Mieux qu’une somme théorique consacrée aux corps mutants du cinéma, le livre de Nicole Brenez est une invitation au voyage en même temps qu’une célébration du beau.Livre Ce gros livre somptueux, ce beau livre intimidant, et auquel on ne saurait rendre ici justice en si peu d’espace, n’a pourtant rien d’une somme. C’est bien mieux […]
Mieux qu’une somme théorique consacrée aux corps mutants du cinéma, le livre de Nicole Brenez est une invitation au voyage en même temps qu’une célébration du beau.
Livre Ce gros livre somptueux, ce beau livre intimidant, et auquel on ne saurait rendre ici justice en si peu d’espace, n’a pourtant rien d’une somme. C’est bien mieux : une invitation au voyage. Rien de moins qu’une tentative pour repenser l’analyse des films en les reprenant authentiquement comme point de départ et en y puisant les outils théoriques pour définir les modes filmiques de représentation, et plus
précisément de figuration, dans ce qu’ils ont de plus singulier. Dans sa volonté d’explorer le cinéma sur ses franges les plus aventureuses, son investigation du jamais vu, Nicole Brenez rencontre et convoque aussi bien le cinéma expérimental (qu’elle programme avec ferveur à la Cinémathèque), de Jack Smith à Paul Sharits, que des classiques où le politique vient mettre en crise la notion même de personnage (Viva Villa !, Citizen Kane), autant Rossellini (et sa construction du donné) que le fantastique (de Carpenter à Argento) comme cinéma par excellence, en passant par quelques-uns des plus passionnants contemporains : on a rarement lu pages plus pénétrantes sur De Palma ou John Woo, plus vibrantes sur Ferrara (dont le mal-aimé Body snatchers fait figure ici de sésame théorique), sans compter l’une des plus concises et des plus éclairantes descriptions possibles de la logique de Lost highway.
Le sous-titre du livre indique clairement son postulat. Le cinéma a un objet, aussi privilégié que fuyant : le corps, ses aléas, ses avatars, sachant qu’au cinéma « il peut y avoir personnage sans personne ou corps sans support », que ce statut du corps est un enjeu aussi esthétique que scientifique (comme le prouve l’archéologie même du cinéma, de Marey à Muybridge), et qu’il nous oblige à questionner autant l’héritage de nos représentations, bien antérieur au cinéma (qui le reconduit parfois à son insu même), que le devenir de l’espèce humaine, en pleine redéfinition : qu’est-ce que l’homme ? un animal ? une machine ? une image divine ? un idéal formel ? un type social ? un point de passage vers l’inhumain ? Sans compter ces moments où l’on a affaire à un pur corps de cinéma, somme d’éléments sans total, ou au contraire présence têtue qui n’existe que pour elle-même, ou bien corps malade et indéchiffrable, et tous ces corps flottants (Dead man, Eastwood), trop hantés, trop peu habités.

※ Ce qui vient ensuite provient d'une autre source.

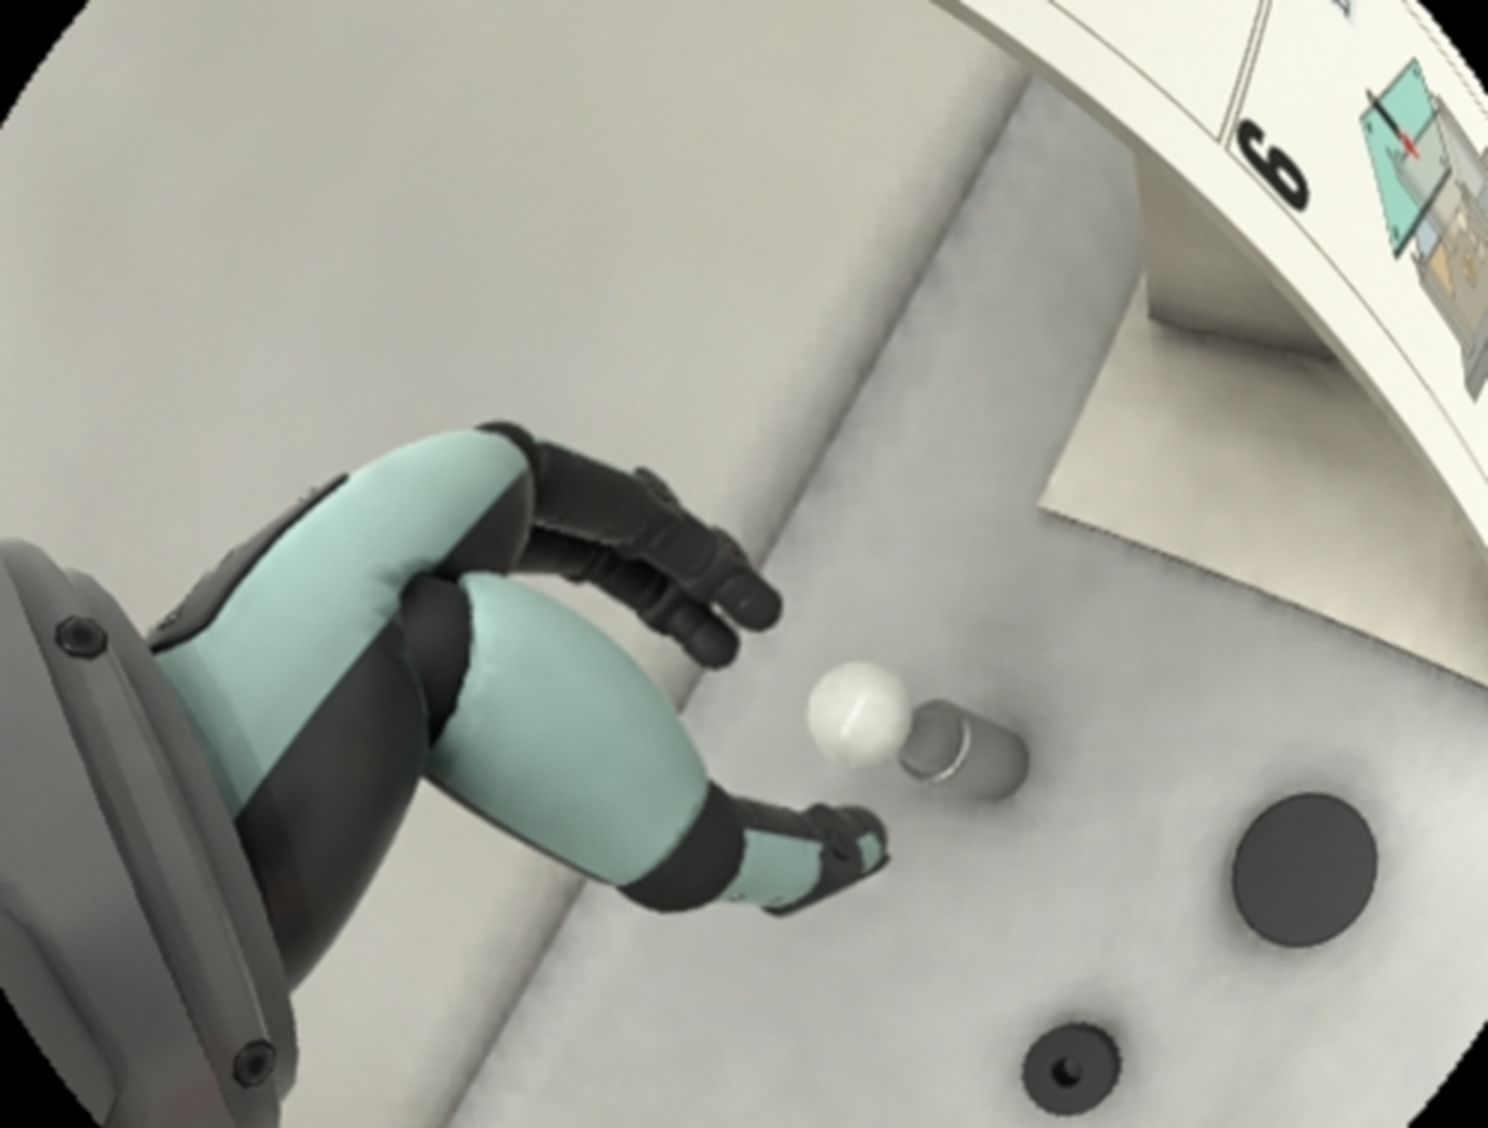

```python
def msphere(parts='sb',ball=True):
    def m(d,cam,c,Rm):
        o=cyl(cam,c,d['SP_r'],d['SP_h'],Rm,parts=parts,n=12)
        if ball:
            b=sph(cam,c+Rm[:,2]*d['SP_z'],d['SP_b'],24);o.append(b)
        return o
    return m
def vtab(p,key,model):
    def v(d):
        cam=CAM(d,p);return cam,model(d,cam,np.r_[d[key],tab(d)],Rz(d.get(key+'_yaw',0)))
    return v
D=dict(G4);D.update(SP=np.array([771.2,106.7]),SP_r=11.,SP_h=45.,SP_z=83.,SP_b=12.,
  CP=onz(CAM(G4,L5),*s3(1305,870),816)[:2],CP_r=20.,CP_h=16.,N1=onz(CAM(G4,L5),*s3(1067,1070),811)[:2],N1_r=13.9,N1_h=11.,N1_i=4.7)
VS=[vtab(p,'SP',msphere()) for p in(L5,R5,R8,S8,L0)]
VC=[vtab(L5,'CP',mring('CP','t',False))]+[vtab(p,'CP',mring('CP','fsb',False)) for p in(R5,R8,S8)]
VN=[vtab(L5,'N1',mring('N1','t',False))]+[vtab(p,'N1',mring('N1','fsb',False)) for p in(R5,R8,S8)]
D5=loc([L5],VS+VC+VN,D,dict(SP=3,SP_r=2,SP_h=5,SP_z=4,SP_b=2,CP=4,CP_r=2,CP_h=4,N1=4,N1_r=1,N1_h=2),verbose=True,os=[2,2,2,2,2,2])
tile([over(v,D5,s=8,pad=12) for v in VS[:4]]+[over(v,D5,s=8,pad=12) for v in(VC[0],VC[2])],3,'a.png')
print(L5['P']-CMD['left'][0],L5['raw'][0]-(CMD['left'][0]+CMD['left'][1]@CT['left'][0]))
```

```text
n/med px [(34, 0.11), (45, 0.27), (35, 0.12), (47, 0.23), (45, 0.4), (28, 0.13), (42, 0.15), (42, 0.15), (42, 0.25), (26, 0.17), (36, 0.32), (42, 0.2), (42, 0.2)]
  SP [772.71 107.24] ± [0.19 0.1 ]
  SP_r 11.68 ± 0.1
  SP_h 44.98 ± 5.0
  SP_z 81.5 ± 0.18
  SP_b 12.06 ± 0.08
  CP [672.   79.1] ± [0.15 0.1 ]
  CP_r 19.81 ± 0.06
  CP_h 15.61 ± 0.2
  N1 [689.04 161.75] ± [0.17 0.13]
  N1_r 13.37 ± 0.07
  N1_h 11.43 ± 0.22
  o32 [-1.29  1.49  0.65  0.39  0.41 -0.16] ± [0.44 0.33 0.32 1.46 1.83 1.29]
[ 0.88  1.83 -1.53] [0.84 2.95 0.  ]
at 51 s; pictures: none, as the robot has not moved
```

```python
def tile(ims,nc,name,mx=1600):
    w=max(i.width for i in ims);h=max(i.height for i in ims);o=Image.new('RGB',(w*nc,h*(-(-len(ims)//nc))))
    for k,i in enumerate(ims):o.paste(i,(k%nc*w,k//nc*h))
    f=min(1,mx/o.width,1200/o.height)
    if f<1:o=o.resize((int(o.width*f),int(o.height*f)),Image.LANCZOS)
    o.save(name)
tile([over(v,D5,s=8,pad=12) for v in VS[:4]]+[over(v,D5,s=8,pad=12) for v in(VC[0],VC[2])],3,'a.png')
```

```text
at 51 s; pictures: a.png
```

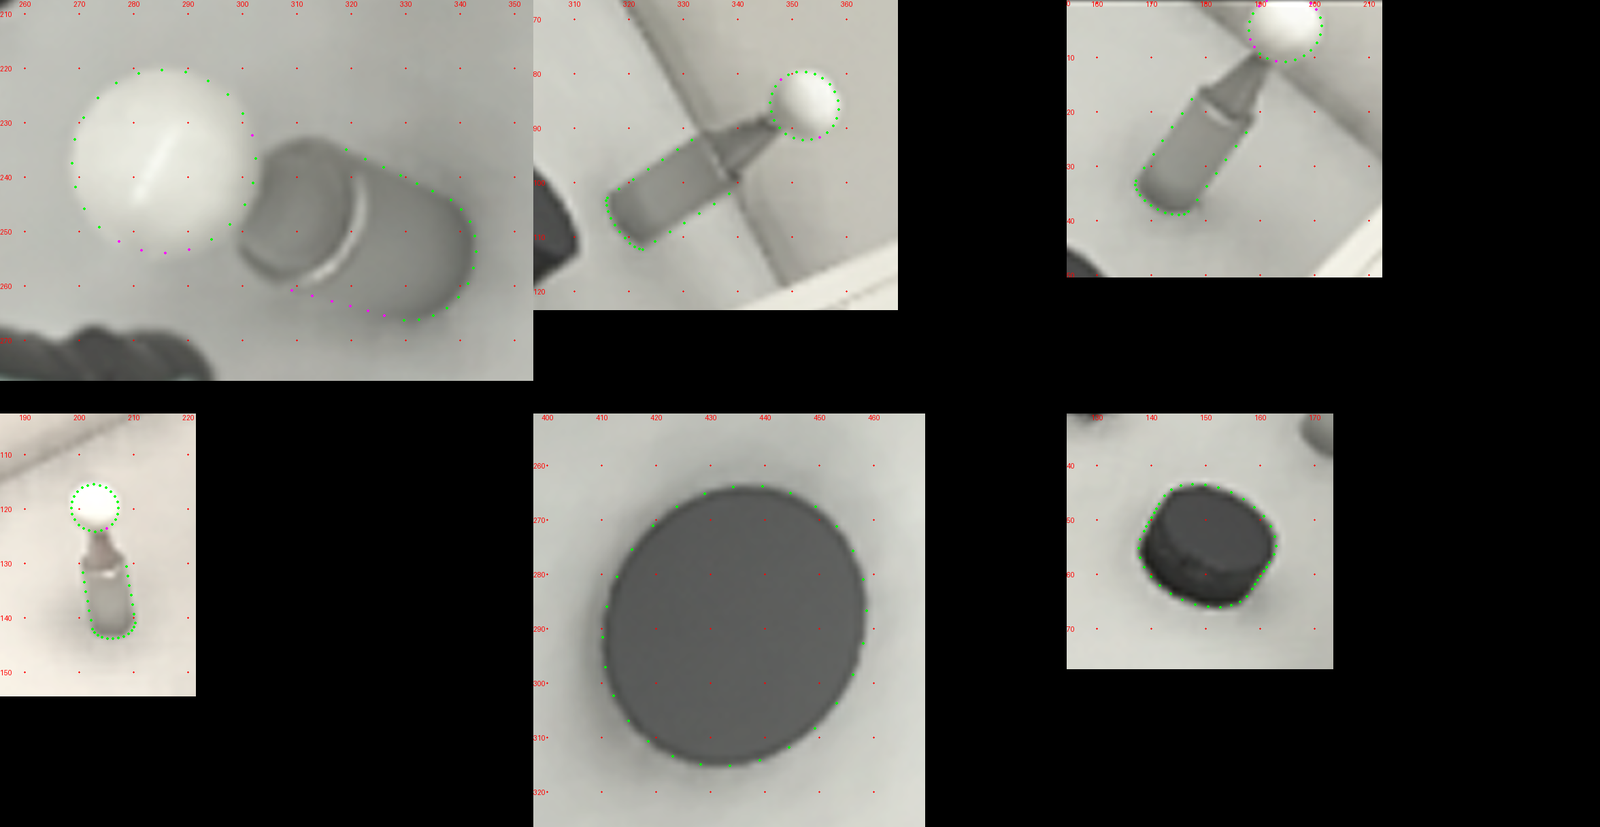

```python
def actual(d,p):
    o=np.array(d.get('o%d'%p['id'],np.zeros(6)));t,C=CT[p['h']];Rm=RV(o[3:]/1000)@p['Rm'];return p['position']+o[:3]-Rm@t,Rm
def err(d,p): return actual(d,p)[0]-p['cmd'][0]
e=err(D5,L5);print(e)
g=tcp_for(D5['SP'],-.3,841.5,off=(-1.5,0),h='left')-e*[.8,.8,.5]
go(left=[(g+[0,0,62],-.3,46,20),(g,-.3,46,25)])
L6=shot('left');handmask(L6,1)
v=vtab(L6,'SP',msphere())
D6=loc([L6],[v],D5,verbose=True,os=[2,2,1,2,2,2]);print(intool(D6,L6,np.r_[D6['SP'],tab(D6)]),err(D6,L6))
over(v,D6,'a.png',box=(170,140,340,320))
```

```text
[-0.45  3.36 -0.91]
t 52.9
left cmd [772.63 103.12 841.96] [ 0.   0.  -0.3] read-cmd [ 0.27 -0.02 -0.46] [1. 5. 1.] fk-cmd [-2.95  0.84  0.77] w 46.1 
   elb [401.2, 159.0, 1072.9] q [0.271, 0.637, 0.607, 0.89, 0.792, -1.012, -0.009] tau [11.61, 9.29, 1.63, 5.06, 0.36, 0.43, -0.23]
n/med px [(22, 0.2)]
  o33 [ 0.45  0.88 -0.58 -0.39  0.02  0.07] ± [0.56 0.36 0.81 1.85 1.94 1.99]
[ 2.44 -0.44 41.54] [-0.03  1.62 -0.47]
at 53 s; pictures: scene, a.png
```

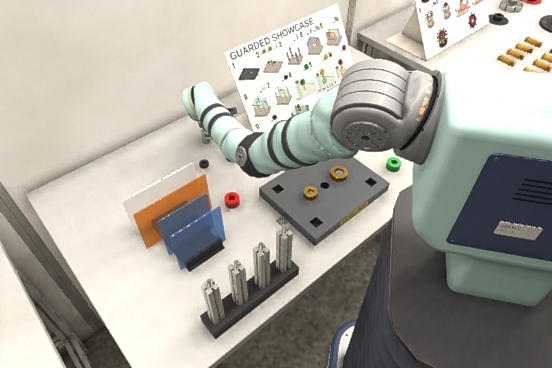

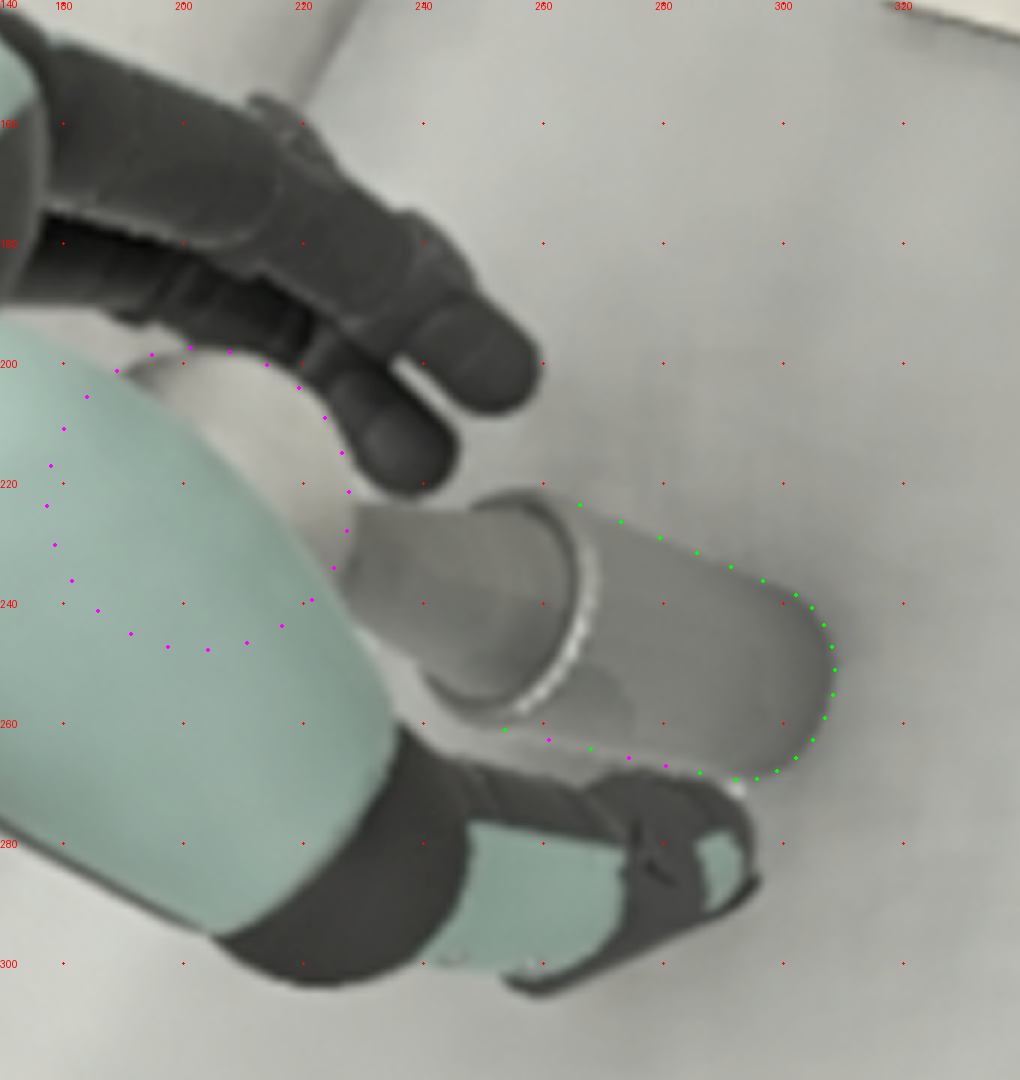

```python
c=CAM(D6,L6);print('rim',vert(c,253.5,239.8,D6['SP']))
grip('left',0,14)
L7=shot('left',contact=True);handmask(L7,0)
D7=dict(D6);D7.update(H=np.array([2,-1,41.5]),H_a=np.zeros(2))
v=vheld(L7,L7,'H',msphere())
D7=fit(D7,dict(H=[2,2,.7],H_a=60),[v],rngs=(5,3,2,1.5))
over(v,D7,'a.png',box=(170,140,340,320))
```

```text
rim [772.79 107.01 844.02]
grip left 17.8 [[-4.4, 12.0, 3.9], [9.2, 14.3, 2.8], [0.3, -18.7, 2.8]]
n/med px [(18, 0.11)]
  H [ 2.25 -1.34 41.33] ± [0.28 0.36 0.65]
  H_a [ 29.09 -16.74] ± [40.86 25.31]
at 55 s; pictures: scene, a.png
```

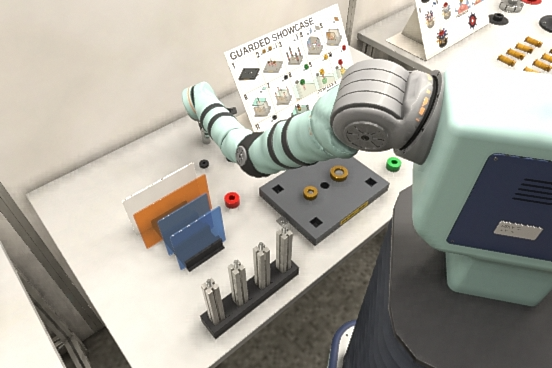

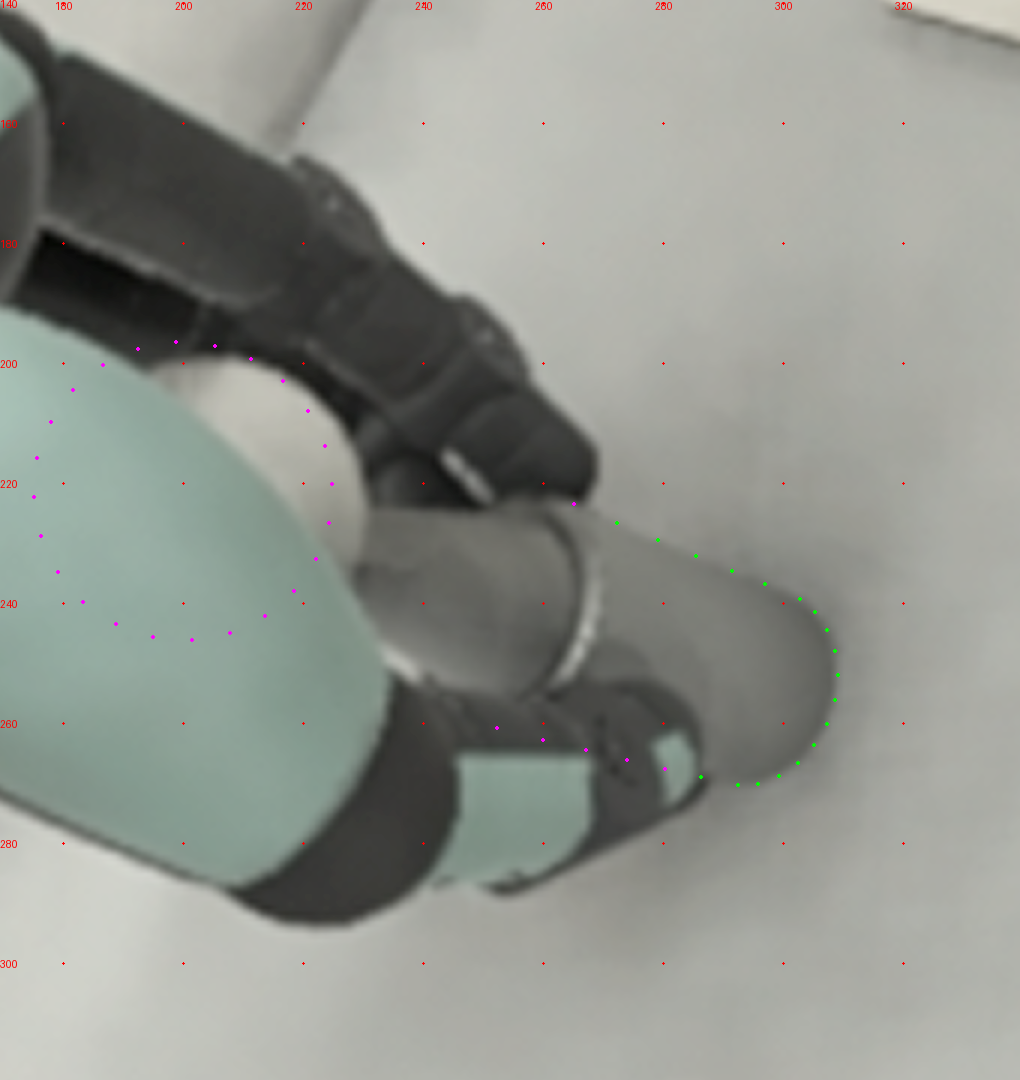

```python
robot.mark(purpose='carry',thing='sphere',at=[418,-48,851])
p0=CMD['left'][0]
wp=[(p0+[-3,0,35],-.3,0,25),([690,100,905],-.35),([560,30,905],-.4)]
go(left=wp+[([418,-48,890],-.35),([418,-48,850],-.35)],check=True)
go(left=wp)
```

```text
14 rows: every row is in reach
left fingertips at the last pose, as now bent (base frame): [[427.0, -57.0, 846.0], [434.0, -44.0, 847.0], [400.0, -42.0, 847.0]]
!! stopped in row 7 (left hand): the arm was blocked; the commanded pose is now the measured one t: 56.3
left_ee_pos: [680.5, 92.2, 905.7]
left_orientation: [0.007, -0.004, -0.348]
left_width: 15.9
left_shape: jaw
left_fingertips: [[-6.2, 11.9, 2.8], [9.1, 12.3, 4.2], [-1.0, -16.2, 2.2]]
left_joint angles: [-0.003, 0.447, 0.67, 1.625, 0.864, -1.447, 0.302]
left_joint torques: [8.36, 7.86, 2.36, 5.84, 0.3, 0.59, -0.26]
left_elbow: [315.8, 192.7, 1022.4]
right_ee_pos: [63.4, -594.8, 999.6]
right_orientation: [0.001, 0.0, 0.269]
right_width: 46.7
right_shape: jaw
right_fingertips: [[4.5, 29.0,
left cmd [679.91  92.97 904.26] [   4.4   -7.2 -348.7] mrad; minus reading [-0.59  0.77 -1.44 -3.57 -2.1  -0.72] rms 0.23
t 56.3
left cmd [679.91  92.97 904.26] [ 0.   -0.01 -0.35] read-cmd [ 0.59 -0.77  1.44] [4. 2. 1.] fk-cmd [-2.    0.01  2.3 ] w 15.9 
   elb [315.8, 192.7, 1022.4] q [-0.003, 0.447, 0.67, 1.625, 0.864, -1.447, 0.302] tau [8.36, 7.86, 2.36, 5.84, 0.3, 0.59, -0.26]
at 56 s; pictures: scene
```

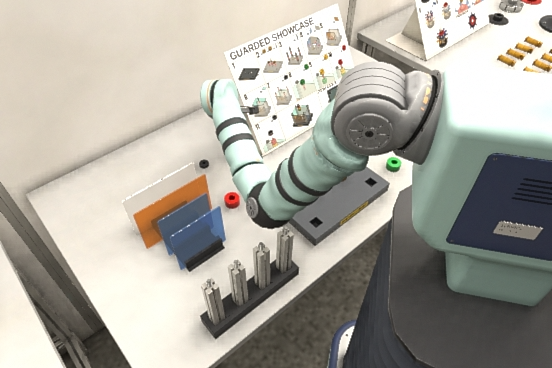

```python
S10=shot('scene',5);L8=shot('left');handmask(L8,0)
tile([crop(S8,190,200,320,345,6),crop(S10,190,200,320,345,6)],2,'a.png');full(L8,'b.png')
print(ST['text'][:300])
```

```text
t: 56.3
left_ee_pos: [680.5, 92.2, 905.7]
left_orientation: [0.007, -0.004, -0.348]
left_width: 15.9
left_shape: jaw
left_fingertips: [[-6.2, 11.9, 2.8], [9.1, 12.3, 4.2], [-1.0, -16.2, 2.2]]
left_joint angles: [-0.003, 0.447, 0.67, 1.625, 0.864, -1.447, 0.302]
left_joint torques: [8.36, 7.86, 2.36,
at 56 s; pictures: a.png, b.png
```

Corps mutant, corps toujours mouvant, dans l’espace (du danseur Travolta aux envols et aux ballets des films de Hong-Kong) et dans son identité, dans le paradoxe de l’incarnation du personnage dans l’acteur, ou de la présence de l’anonyme (le documentaire ethnographique, ou le figurant comme pierre d’achoppement de la figuration) ; corps comme impensé du cinéma et détour nécessaire pour penser (le) cinéma. Tout film (se) définit (comme) la trajectoire d’un corps, tout film construit les contours de ce corps. Corps fuyant, enfin, et dont la labilité même permet l’invention du cinéaste et le trouble du spectateur : « De ce que le corps ne soit pas là, il n’y a pas à conclure à une perte de substance ni à une défection : le film en multiplie les épreuves, et c’est bien parce qu’il faut faire revenir quelque chose du corps que le cinéma est vivant.« C’est dans cet entre-deux que le cinéma peut relever à la fois de la transparence bazinienne et de la pure invention plastique, entre réel et rêve, dévoilement du monde et autarcie formaliste, matérialité et cosa mentale. En se rappelant toujours que le cinéma ne montre et ne pense pas des entités mais des rapports. Et le livre lui-même devient mise en rapport, traité des images et rêverie sur des titres, méthode et collage, manifeste et hypothèse, instrument d’analyse et célébration du beau.
Comme chez Deleuze, le cinéma est ici outil de pensée, qui ne se contente pas de refléter le monde mais le réfléchit, c’est-à-dire en enrichit notre perception, nous aide à y penser, donc, des rapports nouveaux. La beauté de ce livre n’est pas seulement d’ouvrir de nouvelles perspectives théoriques, mais aussi de s’inscrire contre une certaine mélancolie mortifère de la cinéphilie à laquelle nous sommes tous plus ou moins sujets, pour nous suggérer que le cinéma ne fait jamais que commencer.